Секрет долголетия

22
18
20
22
24
26
28
30

Глава двадцать пятая

БЕДА НА ДОРОГАХ

Все свое нехитрое имущество — подушечку, полотенце, пару белья, портянки и кусок мыла — Шмая аккуратно перевязал бечевкой и взял под мышку. Коровы совсем отбились от рук, обнаглели, не слушались окриков пастухов, и зевать было нельзя, а то разбегутся по белу свету… А сверток Шмае мешал, и он решил ткнуть его куда-нибудь. Но куда? Несколько подвод, оставшихся с гуртом, он послал вперед — может, хлопцы подыщут подходящее местечко для ночевки. Единственная подвода с бидонами, на которой ехала молоденькая доярка Шифра, где-то отстала, и ее даже не видно. Верно, возится девушка со своими длинными косами и обо всем на свете забыла… Вот и попробуй ткни куда-нибудь свой узелок…

И тут неожиданно ему в голову пришла счастливая мысль.

Шмая двинулся к огромному величественному быку, который все время важно шествовал во главе гурта, к животному с багровыми разбойничьими глазищами, богатырскими рогами и могучей, сморщенной, как у слона, шеей. Он с минутку смотрел на быка и, подойдя с опаской поближе, осторожно погладил его по шее.

— Эй, красавец мой драгоценный! — обратился он к гордому быку. — Прошу тебя, не смотри на меня так сердито и не важничай, веди себя прилично. Не согласишься ли ты, дорогой, понести мой узелок? Ну-ка, милый, нагни головку. Вот так. Ниже! Не фыркай, дьявол!.. Не злись, пожалуйста, не реви, как на ветфельдшера, хлопчик!.. И ногами не дрыгай. Стой спокойно, а то, если заденешь меня своими рогами, от старшего гуртовщика ничего не останется… Ну не сердись, сделай милость! Я тебя не собираюсь ни резать, ни убивать… Я только привяжу к твоим рогам этот маленький узелок… Он ничего не весит… Даже не почувствуешь. Слышишь, красавчик?..

Так мирно разговаривал Шмая с породистым животным — гордостью артельной фермы, а шедшие рядом пастухи, погонщик Азриель-милиция и подоспевшая доярка Шифра покатывались со смеху.

— Вот так дядя Шмая!.. Кажется, уговорит Тюльпана… Сейчас он нагнет голову…

— Просто умора!..

И все же всех немного беспокоило то, что свирепый бык косо посматривает на старшего гуртовщика.

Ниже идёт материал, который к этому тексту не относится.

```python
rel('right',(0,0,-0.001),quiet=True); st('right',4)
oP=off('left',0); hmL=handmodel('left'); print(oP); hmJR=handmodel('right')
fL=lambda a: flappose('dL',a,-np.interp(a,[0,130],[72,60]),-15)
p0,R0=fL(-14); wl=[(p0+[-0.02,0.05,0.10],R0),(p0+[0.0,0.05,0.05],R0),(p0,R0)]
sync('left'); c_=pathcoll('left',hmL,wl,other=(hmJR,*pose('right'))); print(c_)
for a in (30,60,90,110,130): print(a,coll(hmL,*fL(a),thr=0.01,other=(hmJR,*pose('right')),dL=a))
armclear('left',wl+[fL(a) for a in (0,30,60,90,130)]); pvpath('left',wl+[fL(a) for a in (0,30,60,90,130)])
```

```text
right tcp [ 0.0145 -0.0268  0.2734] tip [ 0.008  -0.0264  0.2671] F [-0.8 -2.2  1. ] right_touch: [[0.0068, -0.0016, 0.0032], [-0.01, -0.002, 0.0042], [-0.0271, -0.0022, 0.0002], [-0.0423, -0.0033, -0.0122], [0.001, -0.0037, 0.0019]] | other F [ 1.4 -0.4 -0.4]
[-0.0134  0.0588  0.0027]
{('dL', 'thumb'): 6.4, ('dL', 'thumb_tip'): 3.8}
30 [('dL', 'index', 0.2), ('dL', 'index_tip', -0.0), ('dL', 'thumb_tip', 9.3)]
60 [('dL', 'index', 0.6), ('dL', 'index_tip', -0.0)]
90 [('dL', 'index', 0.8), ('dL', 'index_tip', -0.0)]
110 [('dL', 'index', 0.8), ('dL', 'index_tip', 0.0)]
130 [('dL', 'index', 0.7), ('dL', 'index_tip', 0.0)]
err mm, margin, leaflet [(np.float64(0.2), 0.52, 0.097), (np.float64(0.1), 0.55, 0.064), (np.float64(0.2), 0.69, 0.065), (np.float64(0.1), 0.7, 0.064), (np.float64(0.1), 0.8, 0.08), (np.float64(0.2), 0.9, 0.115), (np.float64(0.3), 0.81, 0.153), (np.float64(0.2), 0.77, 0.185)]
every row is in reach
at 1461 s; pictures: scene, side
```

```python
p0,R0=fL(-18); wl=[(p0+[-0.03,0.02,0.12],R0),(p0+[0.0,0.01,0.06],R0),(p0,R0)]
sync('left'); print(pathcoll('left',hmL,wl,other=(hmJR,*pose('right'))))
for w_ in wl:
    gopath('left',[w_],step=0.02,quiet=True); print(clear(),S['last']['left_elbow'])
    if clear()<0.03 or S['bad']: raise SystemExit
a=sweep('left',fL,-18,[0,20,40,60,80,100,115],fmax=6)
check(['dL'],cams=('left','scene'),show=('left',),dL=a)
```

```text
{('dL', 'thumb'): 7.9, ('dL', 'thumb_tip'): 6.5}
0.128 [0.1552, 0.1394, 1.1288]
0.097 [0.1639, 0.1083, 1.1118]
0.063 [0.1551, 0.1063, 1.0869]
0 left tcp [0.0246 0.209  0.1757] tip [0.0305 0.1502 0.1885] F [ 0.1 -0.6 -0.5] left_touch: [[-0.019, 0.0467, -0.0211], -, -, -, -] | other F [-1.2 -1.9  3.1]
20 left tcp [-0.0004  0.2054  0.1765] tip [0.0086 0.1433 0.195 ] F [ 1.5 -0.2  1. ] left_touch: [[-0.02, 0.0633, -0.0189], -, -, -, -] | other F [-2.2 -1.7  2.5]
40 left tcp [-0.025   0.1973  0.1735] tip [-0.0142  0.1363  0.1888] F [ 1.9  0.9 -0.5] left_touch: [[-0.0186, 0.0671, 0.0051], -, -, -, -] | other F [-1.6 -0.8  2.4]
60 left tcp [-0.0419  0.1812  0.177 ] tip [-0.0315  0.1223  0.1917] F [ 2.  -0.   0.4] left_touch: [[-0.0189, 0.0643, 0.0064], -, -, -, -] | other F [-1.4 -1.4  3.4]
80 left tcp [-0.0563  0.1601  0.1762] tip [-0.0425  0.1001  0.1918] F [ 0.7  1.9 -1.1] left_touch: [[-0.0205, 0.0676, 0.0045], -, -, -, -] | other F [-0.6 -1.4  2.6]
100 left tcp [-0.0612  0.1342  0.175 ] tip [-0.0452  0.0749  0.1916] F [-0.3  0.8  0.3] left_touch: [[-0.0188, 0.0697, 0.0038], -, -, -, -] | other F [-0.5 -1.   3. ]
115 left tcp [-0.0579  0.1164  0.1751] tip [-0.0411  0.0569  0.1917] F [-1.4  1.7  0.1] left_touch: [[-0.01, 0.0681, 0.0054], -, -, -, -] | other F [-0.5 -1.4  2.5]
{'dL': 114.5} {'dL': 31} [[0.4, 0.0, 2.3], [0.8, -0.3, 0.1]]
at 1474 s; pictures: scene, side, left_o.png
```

Как бы беды не случилось…

— Ну-ну, не шали, сударь! — продолжал тем же веселым тоном Шмая-разбойник. — Не задавайся, мой мальчик! Ты, верно, думаешь, что это тебе дома, где все с тобой носились как с писаной торбой и пылинке упасть на тебя не давали? Нет, милый мой, прошли те времена. Теперь война… Видишь, как поцарапал осколок твой бок, и нельзя даже ветеринара позвать!.. Ты уже забыл, как метался, словно угорелый, по полю, когда налетели бомбардировщики, бросали в тебя бомбы и стреляли из пулеметов? Еще хорошо, что жив остался. Ничего не попишешь, война… Конечно, у нас на ферме ты был важной птицей, единственным кавалером. Водили к тебе барышень со всего района, и то по особым талонам из земотдела… Готовили тебе отдельный рацион, чтоб, упаси бог, ты не похудел… В Москву на сельскохозяйственную выставку возили тебя напоказ, и ты стоял там рядом со всеми лучшими быками… За красоту свою и силу, за чистые крови золотую медаль заслужил… Да, времена переменились, и всем нам теперь туго приходится…

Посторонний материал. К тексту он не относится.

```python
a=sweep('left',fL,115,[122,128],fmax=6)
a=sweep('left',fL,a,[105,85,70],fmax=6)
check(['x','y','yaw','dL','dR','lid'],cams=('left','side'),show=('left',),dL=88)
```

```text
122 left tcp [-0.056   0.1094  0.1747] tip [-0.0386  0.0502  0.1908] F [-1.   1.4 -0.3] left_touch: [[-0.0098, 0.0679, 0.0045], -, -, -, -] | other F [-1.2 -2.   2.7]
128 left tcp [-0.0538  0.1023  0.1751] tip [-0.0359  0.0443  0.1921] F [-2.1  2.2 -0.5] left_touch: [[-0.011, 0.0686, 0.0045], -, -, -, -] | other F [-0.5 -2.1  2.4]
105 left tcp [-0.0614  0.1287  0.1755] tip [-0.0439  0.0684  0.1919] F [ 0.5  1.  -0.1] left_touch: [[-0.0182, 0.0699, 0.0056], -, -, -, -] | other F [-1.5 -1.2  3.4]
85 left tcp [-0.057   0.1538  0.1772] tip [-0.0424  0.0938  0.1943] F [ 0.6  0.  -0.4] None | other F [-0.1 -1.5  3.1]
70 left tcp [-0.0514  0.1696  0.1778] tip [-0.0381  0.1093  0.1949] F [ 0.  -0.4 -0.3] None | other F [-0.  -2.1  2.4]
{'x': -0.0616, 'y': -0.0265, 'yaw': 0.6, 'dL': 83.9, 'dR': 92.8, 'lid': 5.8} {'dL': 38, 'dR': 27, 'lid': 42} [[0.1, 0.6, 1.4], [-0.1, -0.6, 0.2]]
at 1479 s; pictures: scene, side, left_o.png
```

Шмая-разбойник снова подступил к быку, собираясь привязать к его рогам свою ношу, но тот ускорил шаг, раздул влажные розовые ноздри, а заплывшие глазищи глянули на Шмаю, будто говорили: «Отстань подобру-поздорову. Мне и так осточертела эта дорога, а тут еще ты пристаешь!..»

Но старший гуртовщик не оробел. Он одним прыжком догнал быка, потянул железное кольцо, вдетое в его ноздрю, и продолжал:

— Но-но! Ты только без фокусов! Спокойнее, мой дорогой!.. Что поделаешь, когда такая беда на весь мир свалилась, такая страшная война идет, что не знаешь, где теперь фронт, а где тыл. Это тебе не прежняя война, когда были позиции, окопы и все выглядело совсем иначе…

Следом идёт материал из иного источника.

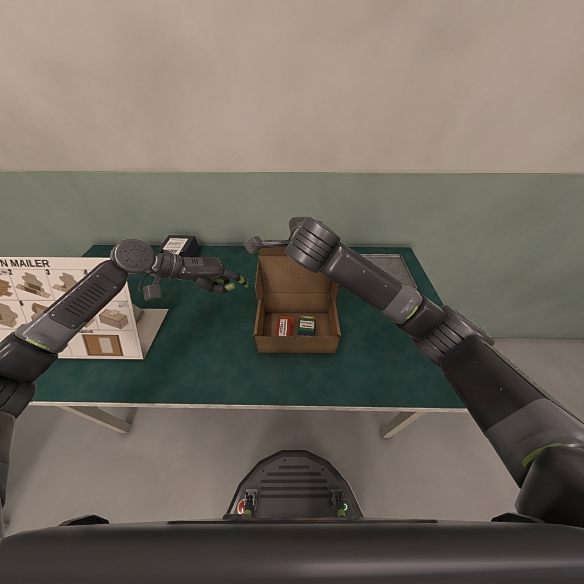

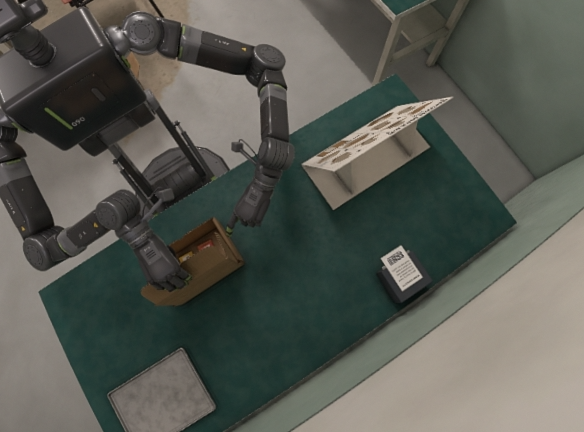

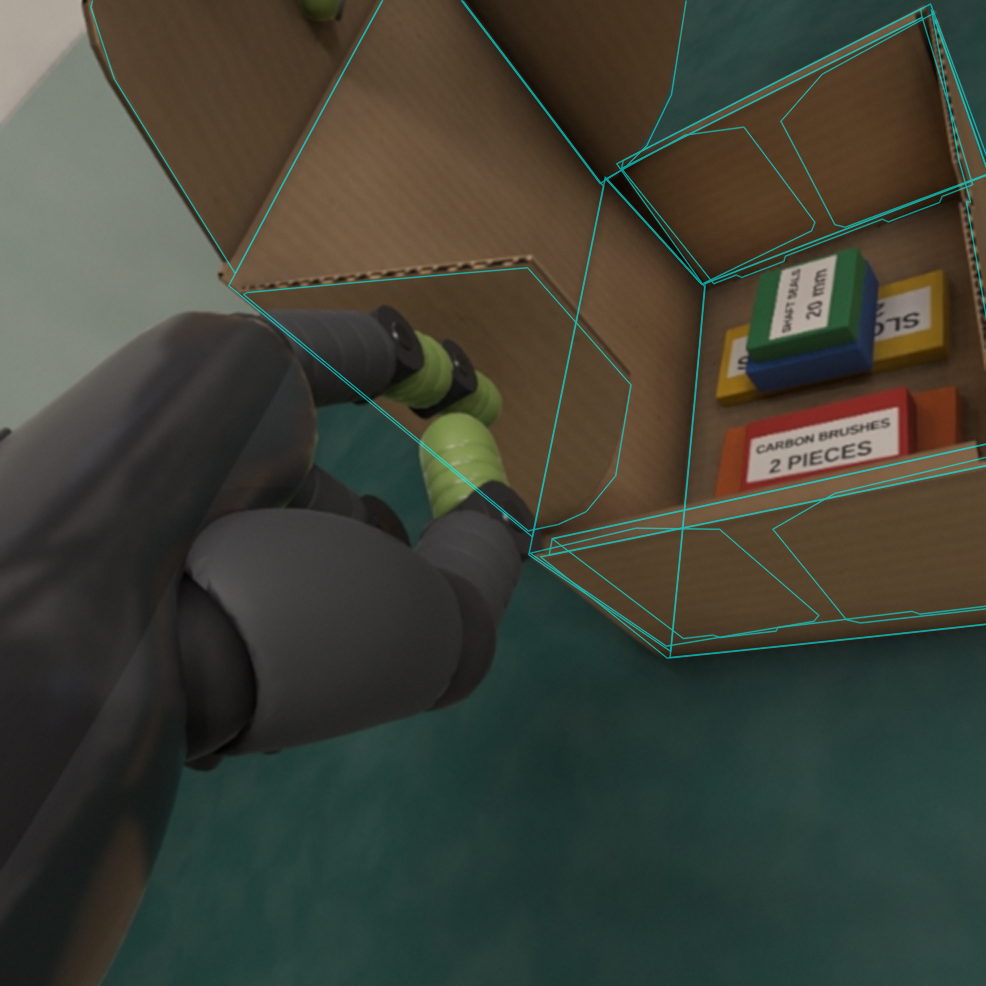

Всем теперь плохо… Никого проклятые фашисты не щадят — ни человека, ни скотину… Они хотят со всех нас шкуру содрать… Но не надо унывать, падать духом! Мы уже хорошо знаем немца, мы уже сидели в окопах нос к носу и били его в хвост и в гриву. Он, паршивец, правда, потом снова приплелся к нам на Украину, грабил, убивал, разбойничал… А чем все это кончилось? Едва ноги от нас унес. Ничего, милый мой, потерпи еще немного… Нам бы только до Волги добраться и перескочить на ту сторону. Там и нам и тебе уже будет лучше, возьмемся за работу. А разобьют врага — домой вернемся и снова поставим тебя в станок на усиленный рацион… И опять к тебе будут гнать невест со всей округи… А пока, сударь, не будь таким гонористым и шагай веселее! Живее переставляй ножки, не стесняйся!..

И случилось невероятное. Свирепое животное успокоилось, послушно наклонило могучую шею и дало привязать сверток к своим рогам.

Теперь Шмая чувствовал себя свободнее. Он шагал за гуртом, лихо размахивая кнутом. Время от времени он покрикивал на усталых коров:

— Айда, айда, шире шаг, девчата! Не отставайте от вашего кавалера! Медлить нам никак нельзя. И так уже задержались в пути…

Однако, как ни старался он бодриться и подбадривать остальных, предчувствие близкой беды все больше охватывало его. Горизонт был весь в дыму и пламени. Земля сотрясалась от взрывов бомб. Грохот артиллерии, не прекращавшийся ни днем ни ночью, все отчетливее доносился сюда. Приуныли люди, и в глазах у каждого можно было прочесть тревожный вопрос: «Выберемся ли мы отсюда живыми?»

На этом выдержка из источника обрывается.